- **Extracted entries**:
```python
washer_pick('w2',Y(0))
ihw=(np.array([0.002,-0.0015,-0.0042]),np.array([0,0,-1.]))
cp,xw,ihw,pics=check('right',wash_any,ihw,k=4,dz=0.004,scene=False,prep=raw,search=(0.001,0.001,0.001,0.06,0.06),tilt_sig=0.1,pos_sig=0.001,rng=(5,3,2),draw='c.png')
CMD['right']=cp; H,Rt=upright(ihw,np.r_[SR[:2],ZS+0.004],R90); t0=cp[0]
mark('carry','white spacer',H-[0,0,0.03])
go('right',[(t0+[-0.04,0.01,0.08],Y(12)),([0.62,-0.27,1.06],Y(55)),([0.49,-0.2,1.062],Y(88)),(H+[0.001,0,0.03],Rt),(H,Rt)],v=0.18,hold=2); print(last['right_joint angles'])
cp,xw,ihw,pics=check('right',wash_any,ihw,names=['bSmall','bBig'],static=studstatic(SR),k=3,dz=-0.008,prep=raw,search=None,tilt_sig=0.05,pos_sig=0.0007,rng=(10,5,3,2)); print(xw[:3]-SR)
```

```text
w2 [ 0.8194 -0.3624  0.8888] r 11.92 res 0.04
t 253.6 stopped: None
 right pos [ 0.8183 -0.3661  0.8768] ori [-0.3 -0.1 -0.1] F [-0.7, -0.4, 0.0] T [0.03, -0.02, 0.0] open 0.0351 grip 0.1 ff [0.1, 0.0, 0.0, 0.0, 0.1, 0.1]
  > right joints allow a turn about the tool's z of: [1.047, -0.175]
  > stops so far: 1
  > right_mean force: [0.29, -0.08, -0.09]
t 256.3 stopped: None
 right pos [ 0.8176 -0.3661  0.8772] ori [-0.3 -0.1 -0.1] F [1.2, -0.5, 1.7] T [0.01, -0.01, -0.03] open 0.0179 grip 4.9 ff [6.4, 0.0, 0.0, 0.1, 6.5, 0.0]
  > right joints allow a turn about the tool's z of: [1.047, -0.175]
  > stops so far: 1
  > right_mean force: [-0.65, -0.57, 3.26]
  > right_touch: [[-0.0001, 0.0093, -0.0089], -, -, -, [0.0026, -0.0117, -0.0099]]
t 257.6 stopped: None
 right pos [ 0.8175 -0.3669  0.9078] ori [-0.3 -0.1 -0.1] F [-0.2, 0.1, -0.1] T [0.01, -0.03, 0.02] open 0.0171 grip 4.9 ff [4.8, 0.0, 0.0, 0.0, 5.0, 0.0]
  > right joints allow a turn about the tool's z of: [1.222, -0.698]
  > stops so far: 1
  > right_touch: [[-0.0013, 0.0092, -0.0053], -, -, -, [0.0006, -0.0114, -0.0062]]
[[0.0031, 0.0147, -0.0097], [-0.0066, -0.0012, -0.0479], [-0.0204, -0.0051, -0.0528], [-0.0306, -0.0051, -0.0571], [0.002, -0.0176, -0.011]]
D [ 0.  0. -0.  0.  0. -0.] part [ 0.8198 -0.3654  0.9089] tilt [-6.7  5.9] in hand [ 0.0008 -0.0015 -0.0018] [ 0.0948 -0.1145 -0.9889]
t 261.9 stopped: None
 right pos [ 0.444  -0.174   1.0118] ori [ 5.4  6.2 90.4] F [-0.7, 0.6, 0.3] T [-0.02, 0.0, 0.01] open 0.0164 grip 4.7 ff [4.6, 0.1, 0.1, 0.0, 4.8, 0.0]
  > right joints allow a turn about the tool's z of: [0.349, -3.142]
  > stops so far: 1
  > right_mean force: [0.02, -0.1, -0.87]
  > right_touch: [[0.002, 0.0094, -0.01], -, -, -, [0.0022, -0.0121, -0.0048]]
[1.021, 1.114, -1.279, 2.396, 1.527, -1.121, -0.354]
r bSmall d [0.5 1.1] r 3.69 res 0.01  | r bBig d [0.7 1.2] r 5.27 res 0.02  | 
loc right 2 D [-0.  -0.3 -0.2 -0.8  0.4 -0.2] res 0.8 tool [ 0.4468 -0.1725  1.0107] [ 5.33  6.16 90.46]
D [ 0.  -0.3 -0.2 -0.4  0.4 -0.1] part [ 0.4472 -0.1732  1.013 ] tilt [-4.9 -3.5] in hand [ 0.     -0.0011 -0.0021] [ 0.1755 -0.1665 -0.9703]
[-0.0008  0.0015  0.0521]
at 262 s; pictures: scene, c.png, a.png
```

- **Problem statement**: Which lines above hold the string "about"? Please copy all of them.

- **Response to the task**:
  > right joints allow a turn about the tool's z of: [1.047, -0.175]
  > right joints allow a turn about the tool's z of: [1.047, -0.175]
  > right joints allow a turn about the tool's z of: [1.222, -0.698]
  > right joints allow a turn about the tool's z of: [0.349, -3.142]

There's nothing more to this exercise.